Rain pounds on the corrugated plastic roof of the front hall. At the door stands an enormous black woman with a red turban and matching dress. 
She is perfectly dry. 
We stand looking at each other and then her face blooms into an enormous smile. “I am Eunice, I have come to work for you.” 

I hadn’t asked her to come, she had simply appeared; like the moon appears sometimes in the sky as if it was always there. There was no question that I would say ‘yes’ and we sat at the dining room table without being sure what else there was to say. 

“It’s not your name is it? Eunice.” 
“No.” She says “But you won’t be able to say my name with your American tongue.” 
“Try me” I said. 

The word rolls so beautifully off her lips and lands in the air with a soft click. I was determined and I did my best and she smiled at me and nodded. 

_____

Then the house was slowly filled with her personality. In the good times she would sing as she did the ironing and I could feel her presence making my heart warmer inside wherever I was. In bad times she would sit in my office and wipe tears from her broad face. Or we would stand in the road outside her house, my tears falling on her generous chest. The connection between us was always strong but deepended over time.  So much so that we shared physical pains. If she fell, I felt pain in the same limb; if I woke with a pain in my neck I knew she would arrive rubbing her neck just there. 

She shared a million African wisdoms with me: bees in the house means company is coming; Worms in the drain, a message from the ancestors; The feeling inside when something is coming; and the meaning of Ubuntu – ‘I am who I am because you are who you are’ – the (truly African) practice of sharing what you have with those who don’t.

______

Noma arrived in tears one morning. Her husband, had come home from work drunk, they had fought. He pushed her out of the room they shared and - as she and her children tried to beat down the door- he made a noose with en electric cable. Now filled with guilt and anger and shame she came to me. Together we drove to her house. We parked the car on the dusty road and walked in silence through the twisted paths between shacks to hers. 

Her husbands’ sisters had been summoned to sit on suicide watch and we all sat formally on chairs in the small living room not knowing what to say. Her husband moved from room to room sullen and shamed, in a trance. His thin face said everything and nothing as his sisters’ similar features smiled politely at me. She and I shared this. 

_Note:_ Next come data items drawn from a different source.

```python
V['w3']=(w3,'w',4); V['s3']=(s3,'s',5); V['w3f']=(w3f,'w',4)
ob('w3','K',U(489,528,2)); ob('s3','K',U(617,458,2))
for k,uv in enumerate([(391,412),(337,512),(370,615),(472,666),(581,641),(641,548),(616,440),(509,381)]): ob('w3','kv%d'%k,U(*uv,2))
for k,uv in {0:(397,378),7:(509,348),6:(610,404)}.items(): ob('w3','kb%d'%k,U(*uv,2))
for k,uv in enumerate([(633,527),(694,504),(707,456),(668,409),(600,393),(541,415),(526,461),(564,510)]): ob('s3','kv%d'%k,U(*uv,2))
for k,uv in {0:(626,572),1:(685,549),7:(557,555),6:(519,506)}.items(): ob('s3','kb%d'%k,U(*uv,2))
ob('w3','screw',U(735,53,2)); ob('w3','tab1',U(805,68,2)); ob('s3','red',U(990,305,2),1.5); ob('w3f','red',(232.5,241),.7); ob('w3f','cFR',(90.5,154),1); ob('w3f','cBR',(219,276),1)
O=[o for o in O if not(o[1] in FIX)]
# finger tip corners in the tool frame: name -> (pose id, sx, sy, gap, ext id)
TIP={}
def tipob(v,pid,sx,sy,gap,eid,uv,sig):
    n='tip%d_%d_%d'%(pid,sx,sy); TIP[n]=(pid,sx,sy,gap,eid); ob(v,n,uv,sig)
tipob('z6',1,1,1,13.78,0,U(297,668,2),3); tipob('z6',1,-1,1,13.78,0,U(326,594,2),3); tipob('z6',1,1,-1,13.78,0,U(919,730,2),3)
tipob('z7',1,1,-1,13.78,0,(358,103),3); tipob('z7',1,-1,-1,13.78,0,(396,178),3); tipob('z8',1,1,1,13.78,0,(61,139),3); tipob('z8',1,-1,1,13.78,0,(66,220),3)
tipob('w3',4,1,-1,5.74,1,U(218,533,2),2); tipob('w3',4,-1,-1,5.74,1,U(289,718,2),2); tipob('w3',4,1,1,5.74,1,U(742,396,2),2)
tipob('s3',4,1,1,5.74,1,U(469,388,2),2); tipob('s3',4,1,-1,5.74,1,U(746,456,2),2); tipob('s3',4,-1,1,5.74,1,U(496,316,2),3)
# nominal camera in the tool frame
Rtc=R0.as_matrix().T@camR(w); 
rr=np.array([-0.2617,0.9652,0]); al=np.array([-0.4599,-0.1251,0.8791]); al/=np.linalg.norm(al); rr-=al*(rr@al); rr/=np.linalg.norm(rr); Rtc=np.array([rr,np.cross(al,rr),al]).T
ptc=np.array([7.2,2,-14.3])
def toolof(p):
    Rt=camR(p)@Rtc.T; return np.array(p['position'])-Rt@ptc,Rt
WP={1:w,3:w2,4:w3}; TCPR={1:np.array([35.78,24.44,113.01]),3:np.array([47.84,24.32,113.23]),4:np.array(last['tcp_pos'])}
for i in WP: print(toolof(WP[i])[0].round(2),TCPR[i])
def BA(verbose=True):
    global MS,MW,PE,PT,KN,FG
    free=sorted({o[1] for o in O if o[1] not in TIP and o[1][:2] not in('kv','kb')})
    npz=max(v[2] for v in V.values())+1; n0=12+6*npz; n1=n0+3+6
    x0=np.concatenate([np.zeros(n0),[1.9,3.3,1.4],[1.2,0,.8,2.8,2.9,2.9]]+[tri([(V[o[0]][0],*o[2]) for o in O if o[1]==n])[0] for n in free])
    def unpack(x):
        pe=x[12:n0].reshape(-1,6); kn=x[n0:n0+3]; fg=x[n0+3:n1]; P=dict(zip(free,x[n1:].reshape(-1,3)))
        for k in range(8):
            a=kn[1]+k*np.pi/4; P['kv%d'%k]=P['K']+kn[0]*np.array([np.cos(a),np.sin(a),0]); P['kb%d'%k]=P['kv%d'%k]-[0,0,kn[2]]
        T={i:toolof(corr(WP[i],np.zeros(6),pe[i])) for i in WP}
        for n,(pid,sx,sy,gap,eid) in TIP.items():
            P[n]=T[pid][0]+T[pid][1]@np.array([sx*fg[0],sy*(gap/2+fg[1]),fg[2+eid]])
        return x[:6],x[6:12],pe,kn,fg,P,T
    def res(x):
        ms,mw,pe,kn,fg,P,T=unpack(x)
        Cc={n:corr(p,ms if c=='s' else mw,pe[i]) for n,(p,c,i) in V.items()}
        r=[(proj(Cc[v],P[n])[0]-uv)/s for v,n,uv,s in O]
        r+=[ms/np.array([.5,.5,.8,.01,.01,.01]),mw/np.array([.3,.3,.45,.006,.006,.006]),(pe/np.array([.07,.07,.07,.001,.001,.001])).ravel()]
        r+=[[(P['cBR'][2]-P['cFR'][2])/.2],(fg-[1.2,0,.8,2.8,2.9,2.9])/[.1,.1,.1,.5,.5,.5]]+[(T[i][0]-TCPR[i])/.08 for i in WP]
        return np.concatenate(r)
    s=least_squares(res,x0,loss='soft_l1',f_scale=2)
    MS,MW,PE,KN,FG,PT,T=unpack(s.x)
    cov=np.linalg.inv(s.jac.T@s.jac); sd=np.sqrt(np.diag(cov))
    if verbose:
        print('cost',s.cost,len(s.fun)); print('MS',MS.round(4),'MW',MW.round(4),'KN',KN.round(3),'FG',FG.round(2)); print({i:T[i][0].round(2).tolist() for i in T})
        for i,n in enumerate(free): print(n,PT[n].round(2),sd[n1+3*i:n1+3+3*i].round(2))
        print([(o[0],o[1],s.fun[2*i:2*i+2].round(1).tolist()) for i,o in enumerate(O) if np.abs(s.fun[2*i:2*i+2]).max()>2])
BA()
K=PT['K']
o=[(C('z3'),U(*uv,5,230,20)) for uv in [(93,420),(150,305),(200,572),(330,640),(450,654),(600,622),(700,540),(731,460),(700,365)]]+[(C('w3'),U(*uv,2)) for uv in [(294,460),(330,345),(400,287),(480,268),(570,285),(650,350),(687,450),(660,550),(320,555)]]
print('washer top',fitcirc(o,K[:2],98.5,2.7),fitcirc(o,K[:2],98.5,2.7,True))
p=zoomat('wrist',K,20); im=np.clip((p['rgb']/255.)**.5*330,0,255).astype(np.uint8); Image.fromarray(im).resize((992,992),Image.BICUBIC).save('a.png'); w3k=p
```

We have shared everything. Divorce and betrayal, sickness and health, sadness and joy, growth and pain. We raised daughters together and lived together for more than twelve important years. When I think of South Africa and the years I have lived here hers’ is the first face I will think of. And when we return to visit she will be my first stop. I was so luck to have seen life a little from her perspective and when we leave, a piece of all of us will stay with her.